I shall touch on one specific issue—whether the Home Office should have consulted just on the legislative options for Wanstead Flats or whether it should also have introduced possible alternative sites into the equation. As the published documents make clear, the Metropolitan police considered a very large number of possible sites in north-east London for the muster, briefing and deployment centre. Applying objective criteria they concluded that Wanstead Flats was the only suitable site. That was the clear professional, operational advice from the police to the Government, and I think it would have been very difficult, and dangerous, for the Home Office to try to countermand that advice. I do not believe the effectiveness or the clarity of the consultation process would have been enhanced had we included reference to alternative sites that had already been ruled out as unsuitable. Indeed, to have done so might have unnecessarily alarmed residents living near those sites.

Finally, on the question whether this sets a precedent for future development on Wanstead Flats or, indeed, other open spaces, the answer is emphatically no. The Olympics are a unique event in terms of their scale and the policing challenge they present, and I can think of nothing else that would require similar arrangements to be made. More than that, the particular legislative route that we have adopted means that even if a future Government were minded to put buildings on Wanstead Flats, even temporarily, they would have to start all the procedures again from scratch and secure fresh parliamentary approval. Nine months into the process and after three public consultations and three parliamentary committees, I can assure hon. Members that that is something not easily obtained.
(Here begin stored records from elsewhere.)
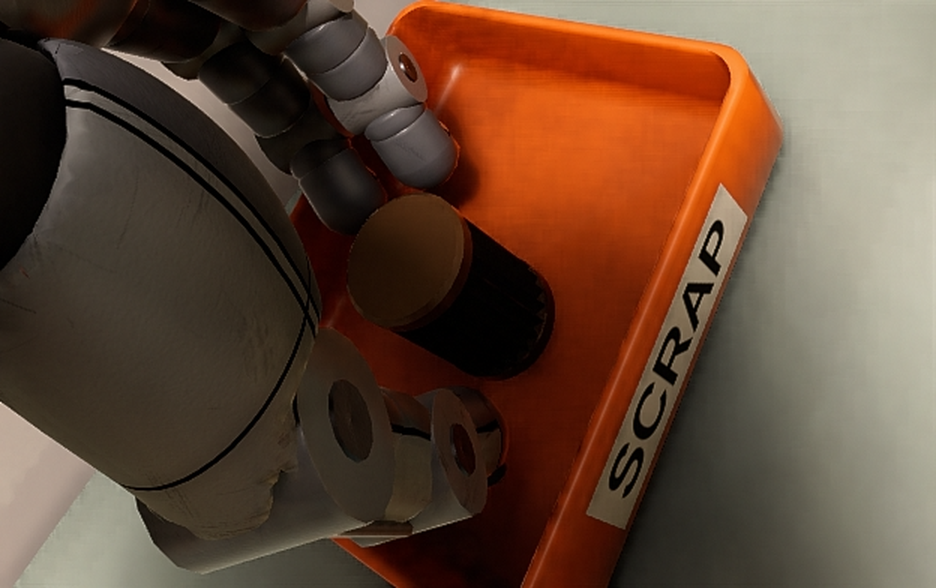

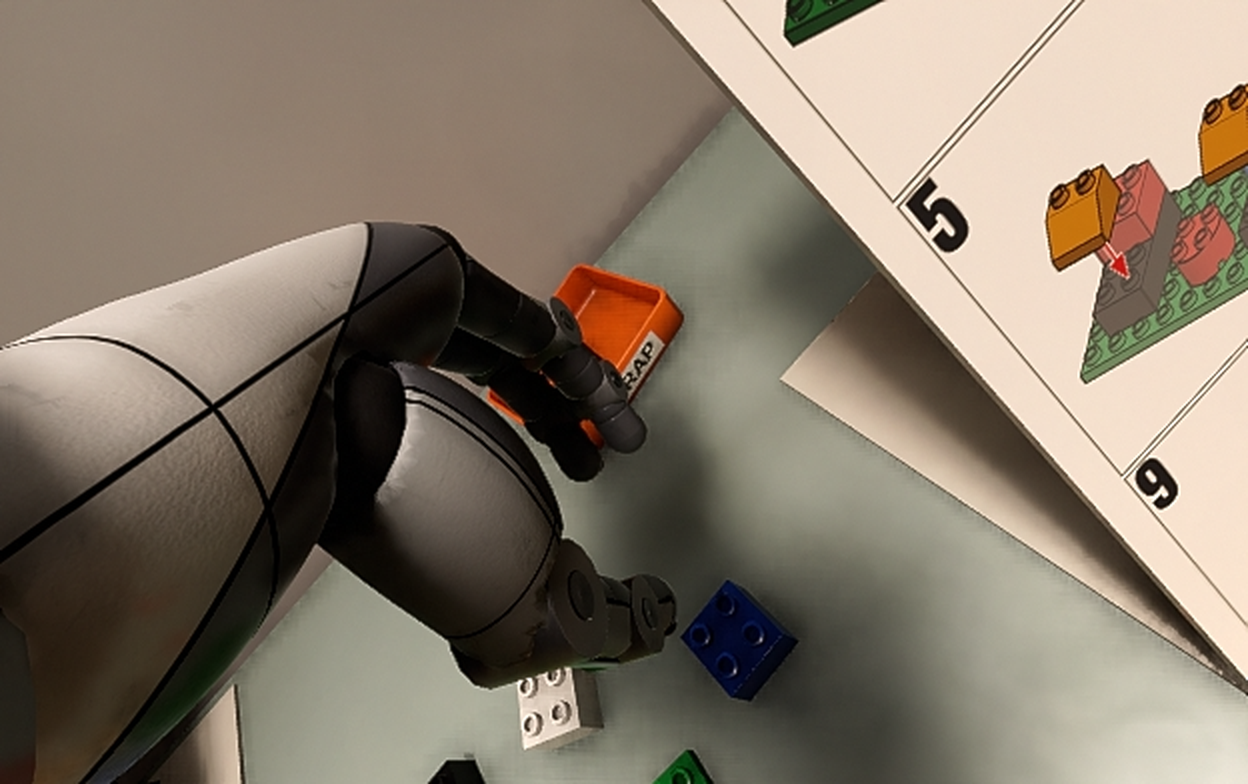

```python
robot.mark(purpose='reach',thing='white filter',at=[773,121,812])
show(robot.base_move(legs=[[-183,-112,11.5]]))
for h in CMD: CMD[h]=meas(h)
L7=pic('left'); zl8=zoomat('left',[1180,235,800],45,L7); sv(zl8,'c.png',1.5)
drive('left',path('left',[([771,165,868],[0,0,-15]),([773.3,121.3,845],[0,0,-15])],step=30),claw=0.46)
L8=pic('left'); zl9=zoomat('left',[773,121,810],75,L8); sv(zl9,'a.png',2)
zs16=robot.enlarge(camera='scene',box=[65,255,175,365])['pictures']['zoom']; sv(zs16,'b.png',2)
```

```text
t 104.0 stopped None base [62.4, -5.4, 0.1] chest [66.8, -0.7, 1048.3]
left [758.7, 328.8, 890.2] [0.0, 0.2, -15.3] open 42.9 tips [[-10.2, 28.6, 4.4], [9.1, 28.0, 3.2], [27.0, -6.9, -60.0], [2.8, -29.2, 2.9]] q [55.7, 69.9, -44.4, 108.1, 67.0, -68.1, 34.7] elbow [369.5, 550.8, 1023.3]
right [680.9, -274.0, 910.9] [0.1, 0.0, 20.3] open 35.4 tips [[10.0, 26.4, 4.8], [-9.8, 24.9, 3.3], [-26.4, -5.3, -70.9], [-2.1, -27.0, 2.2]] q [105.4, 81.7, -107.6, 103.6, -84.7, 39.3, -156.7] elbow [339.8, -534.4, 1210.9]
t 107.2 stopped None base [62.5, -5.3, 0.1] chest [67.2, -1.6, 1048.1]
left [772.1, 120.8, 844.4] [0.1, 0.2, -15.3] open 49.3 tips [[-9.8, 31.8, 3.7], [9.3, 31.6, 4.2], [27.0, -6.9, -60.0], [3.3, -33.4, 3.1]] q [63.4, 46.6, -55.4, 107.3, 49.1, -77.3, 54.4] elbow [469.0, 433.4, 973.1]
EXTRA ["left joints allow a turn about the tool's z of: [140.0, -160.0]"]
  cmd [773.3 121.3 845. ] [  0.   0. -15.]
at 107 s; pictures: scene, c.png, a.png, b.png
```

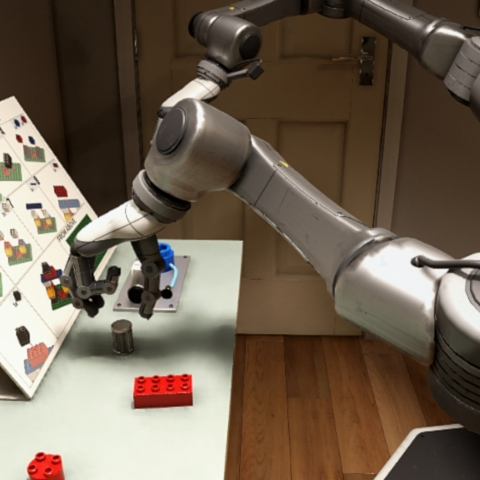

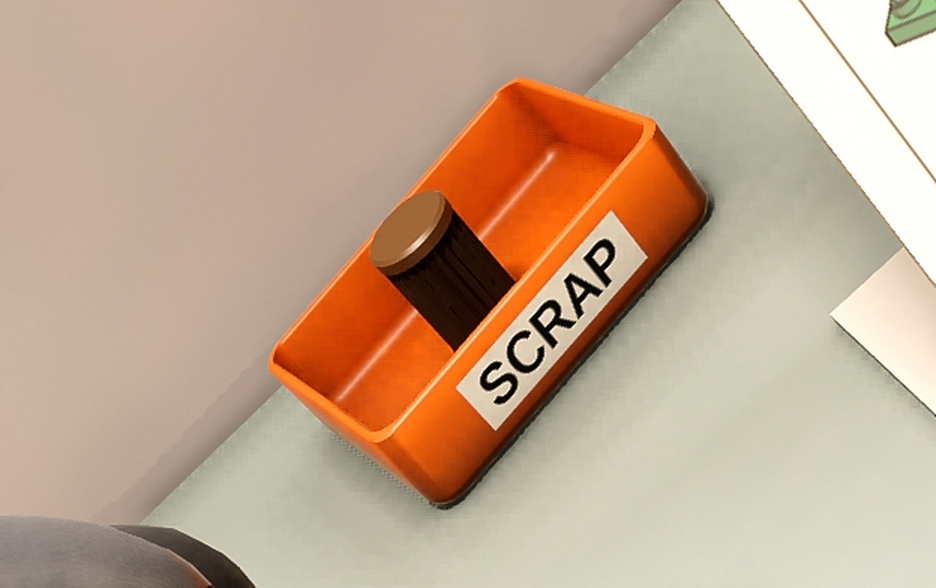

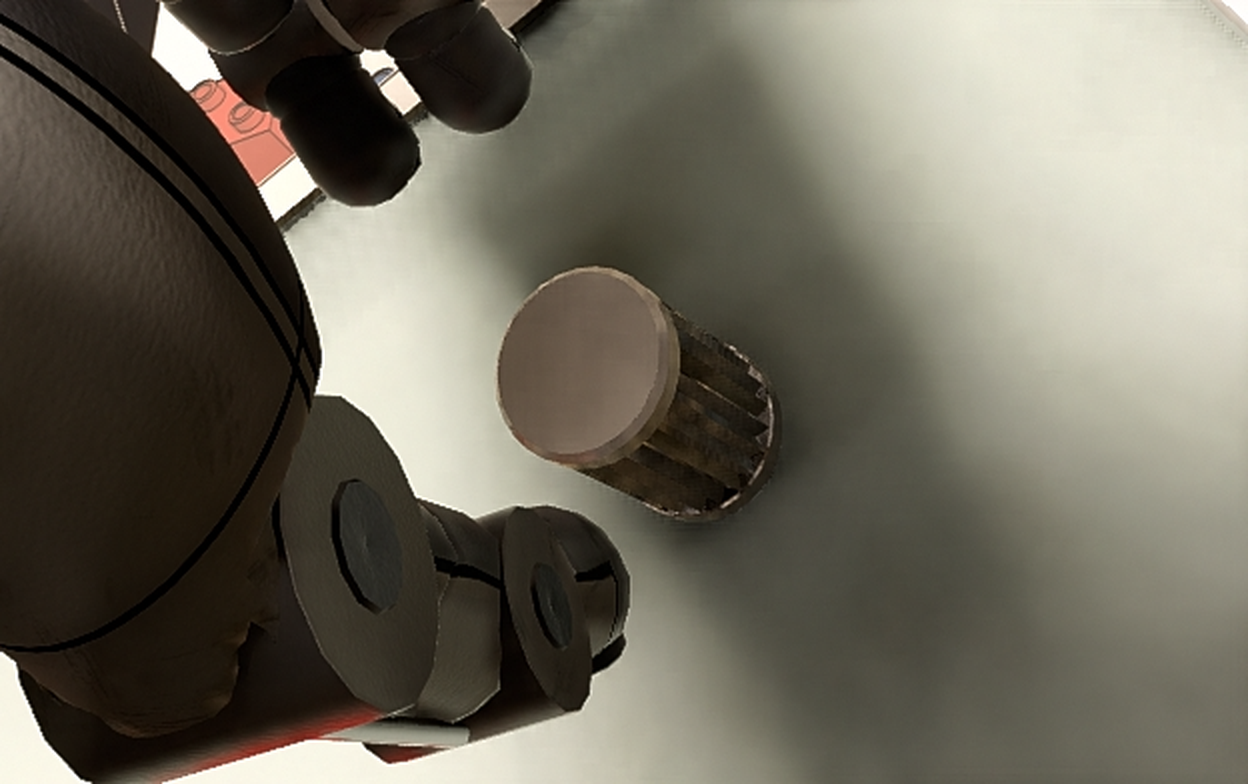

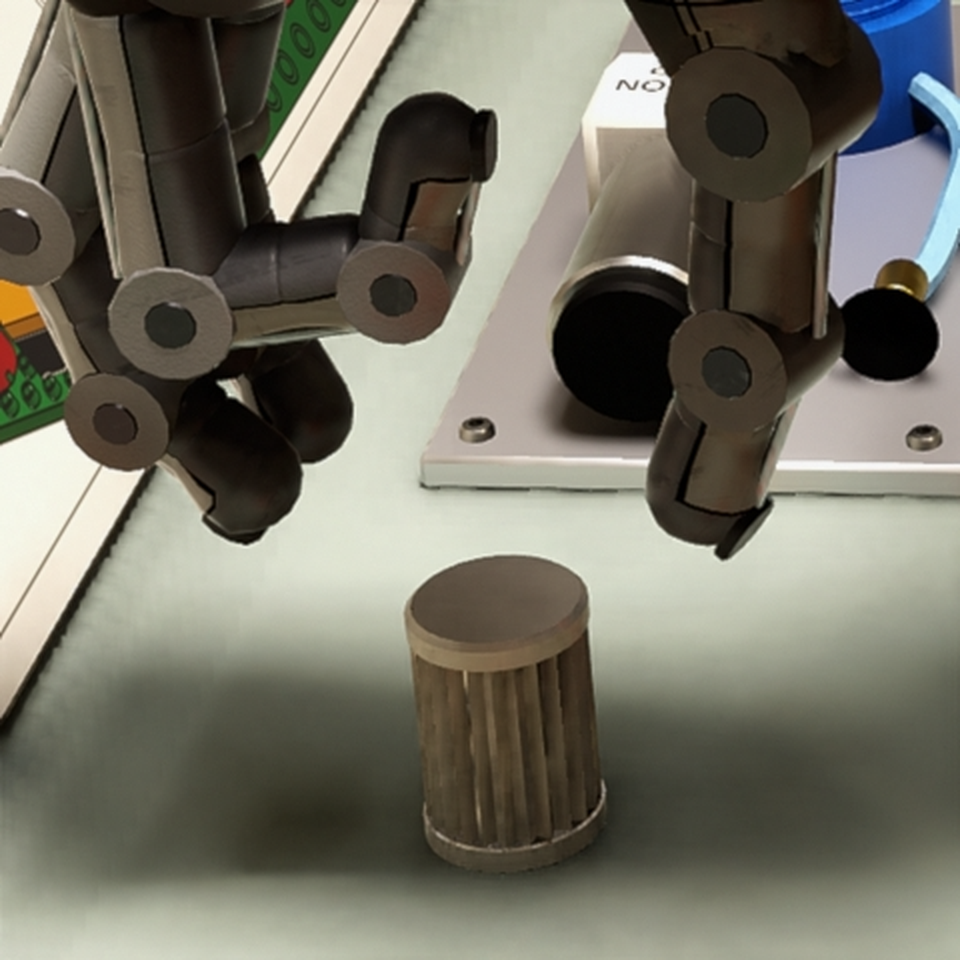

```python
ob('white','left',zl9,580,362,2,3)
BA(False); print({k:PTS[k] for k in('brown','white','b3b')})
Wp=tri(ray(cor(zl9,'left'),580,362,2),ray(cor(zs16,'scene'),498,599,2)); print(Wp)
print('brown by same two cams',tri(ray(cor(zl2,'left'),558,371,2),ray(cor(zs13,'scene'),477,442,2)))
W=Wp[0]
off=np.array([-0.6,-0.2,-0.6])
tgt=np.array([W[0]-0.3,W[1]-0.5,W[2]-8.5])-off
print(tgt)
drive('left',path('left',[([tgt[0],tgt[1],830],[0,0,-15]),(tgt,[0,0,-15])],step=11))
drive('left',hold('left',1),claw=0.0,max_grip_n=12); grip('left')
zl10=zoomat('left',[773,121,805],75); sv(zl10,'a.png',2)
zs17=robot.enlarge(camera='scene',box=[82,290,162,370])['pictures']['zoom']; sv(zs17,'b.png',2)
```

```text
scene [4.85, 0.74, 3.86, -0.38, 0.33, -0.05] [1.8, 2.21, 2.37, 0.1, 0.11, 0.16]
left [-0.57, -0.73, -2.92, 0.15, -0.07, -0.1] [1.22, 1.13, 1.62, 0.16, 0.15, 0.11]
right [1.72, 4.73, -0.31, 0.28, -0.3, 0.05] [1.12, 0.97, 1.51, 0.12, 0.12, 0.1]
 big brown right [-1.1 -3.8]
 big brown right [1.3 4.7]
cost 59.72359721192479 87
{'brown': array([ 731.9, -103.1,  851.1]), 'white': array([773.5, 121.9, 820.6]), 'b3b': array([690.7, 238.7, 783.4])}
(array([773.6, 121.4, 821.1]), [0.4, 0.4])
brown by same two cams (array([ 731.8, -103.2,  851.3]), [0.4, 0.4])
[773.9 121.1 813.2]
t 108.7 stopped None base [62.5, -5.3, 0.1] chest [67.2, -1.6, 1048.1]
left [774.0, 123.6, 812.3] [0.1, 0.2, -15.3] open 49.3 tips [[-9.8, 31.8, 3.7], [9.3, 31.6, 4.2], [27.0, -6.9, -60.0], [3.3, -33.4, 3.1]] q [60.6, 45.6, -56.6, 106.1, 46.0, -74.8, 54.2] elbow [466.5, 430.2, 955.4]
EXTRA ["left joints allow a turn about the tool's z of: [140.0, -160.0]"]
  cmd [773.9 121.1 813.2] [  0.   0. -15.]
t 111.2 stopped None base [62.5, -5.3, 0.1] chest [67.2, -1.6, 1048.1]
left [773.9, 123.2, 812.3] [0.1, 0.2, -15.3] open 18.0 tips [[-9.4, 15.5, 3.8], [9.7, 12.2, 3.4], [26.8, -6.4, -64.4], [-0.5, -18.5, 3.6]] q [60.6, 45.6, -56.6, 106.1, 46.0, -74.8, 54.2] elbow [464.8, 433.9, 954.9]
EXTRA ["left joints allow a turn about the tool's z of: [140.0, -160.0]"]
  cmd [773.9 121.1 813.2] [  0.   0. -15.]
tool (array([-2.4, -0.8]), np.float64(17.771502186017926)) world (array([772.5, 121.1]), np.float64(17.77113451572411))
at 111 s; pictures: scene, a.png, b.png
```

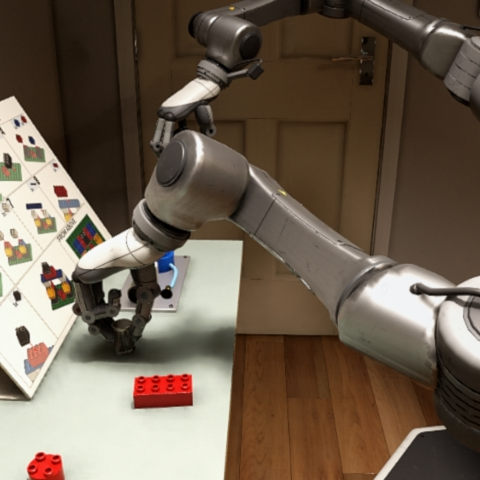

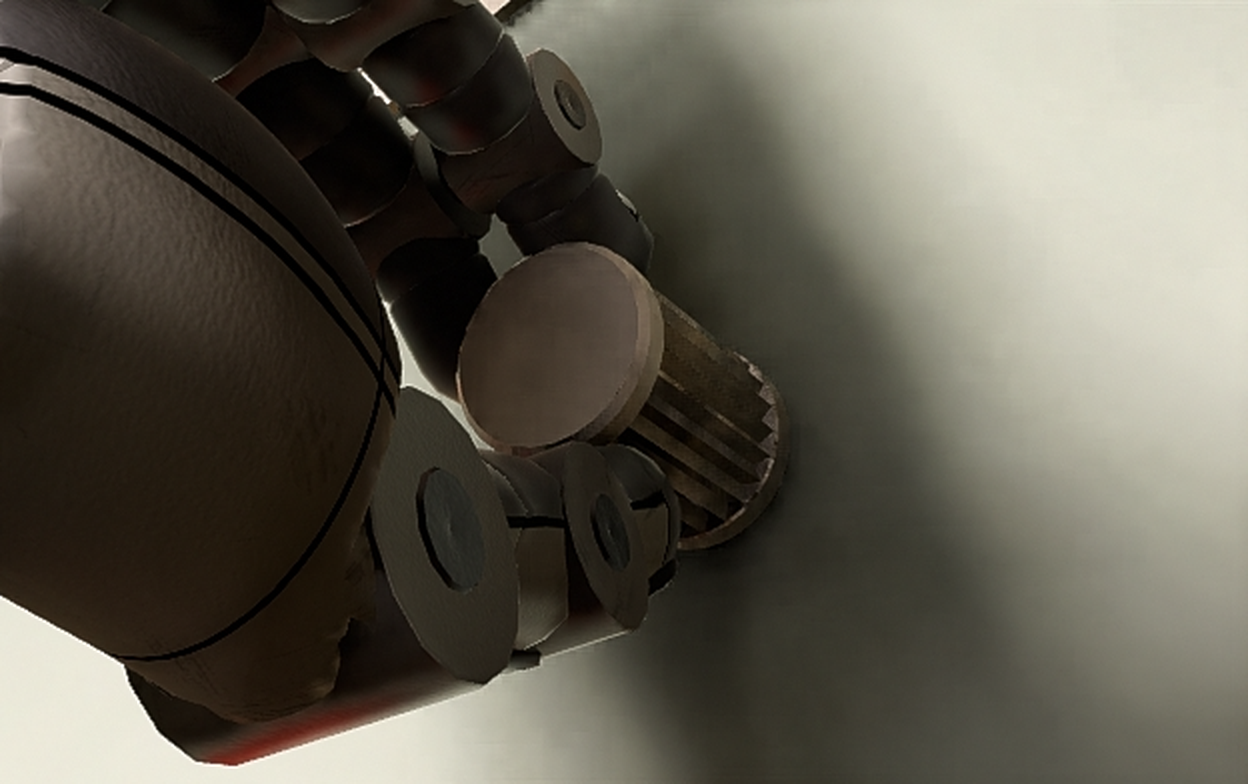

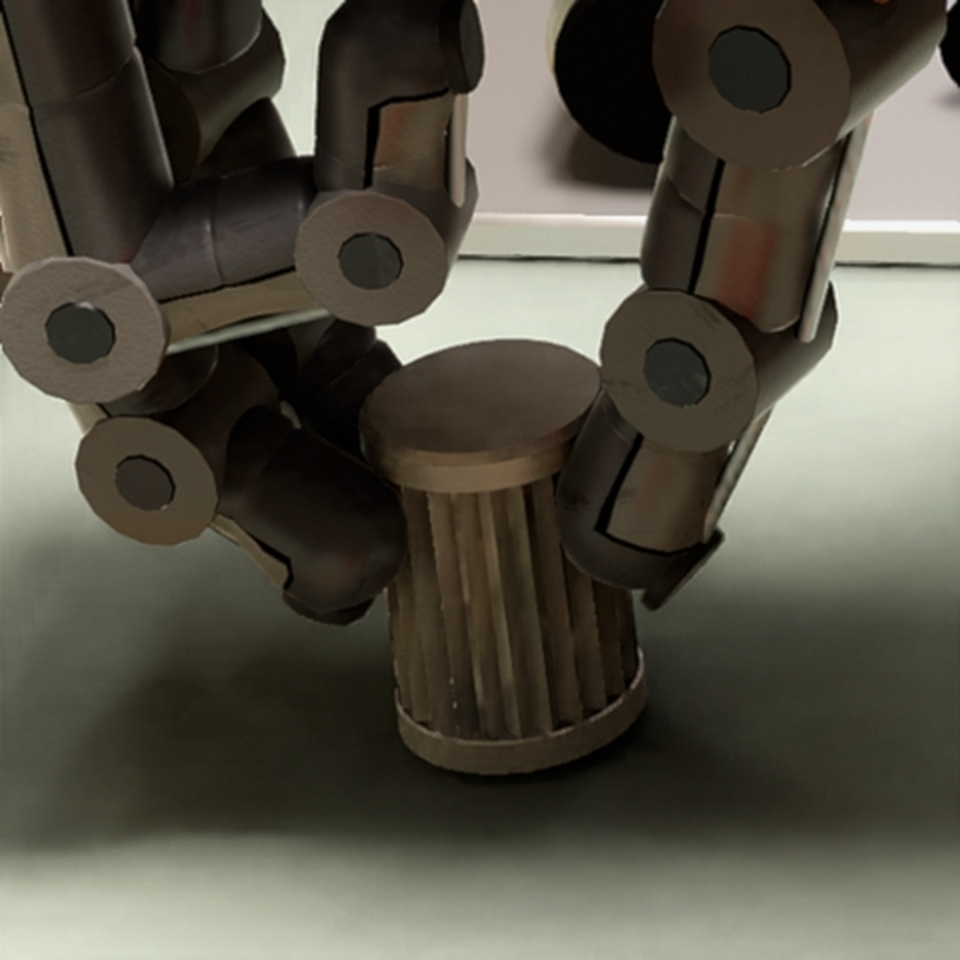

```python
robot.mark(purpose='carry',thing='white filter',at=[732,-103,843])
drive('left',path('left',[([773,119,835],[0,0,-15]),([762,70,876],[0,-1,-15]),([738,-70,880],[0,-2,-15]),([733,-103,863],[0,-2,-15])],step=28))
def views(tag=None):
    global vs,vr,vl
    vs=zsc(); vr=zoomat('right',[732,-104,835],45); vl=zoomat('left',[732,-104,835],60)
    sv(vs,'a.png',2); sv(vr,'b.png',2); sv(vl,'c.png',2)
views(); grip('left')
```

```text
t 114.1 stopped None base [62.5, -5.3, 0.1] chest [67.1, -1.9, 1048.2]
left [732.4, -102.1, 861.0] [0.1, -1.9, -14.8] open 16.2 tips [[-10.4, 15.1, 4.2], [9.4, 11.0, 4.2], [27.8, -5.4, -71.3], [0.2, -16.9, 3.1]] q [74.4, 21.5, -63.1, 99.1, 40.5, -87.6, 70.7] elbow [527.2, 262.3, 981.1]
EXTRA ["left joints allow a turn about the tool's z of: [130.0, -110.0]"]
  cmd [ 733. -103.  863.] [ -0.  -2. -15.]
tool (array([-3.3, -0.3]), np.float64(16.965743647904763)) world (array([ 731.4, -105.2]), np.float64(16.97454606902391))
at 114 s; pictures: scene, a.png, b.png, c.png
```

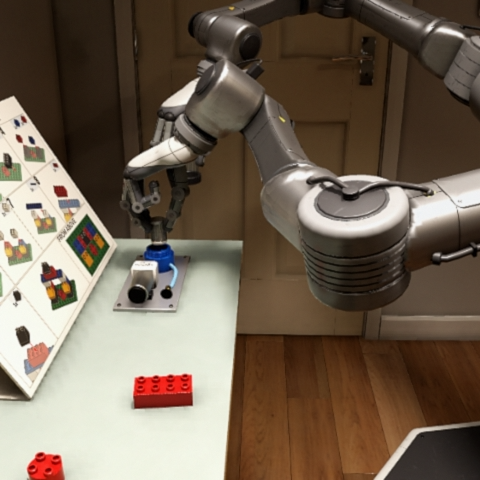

I am sorry to have spoken at some length, but I thought it was important to address these issues. In conclusion, I return to where I started. The success of the 2012 safety and security operation depends on the police being able to operate effectively, and the muster, briefing and deployment centre on Wanstead Flats is an integral part of that. The proposal before the House is a proportionate measure. It enables the policing operation to take place while making no lasting change to the protection granted by the Epping Forest Act.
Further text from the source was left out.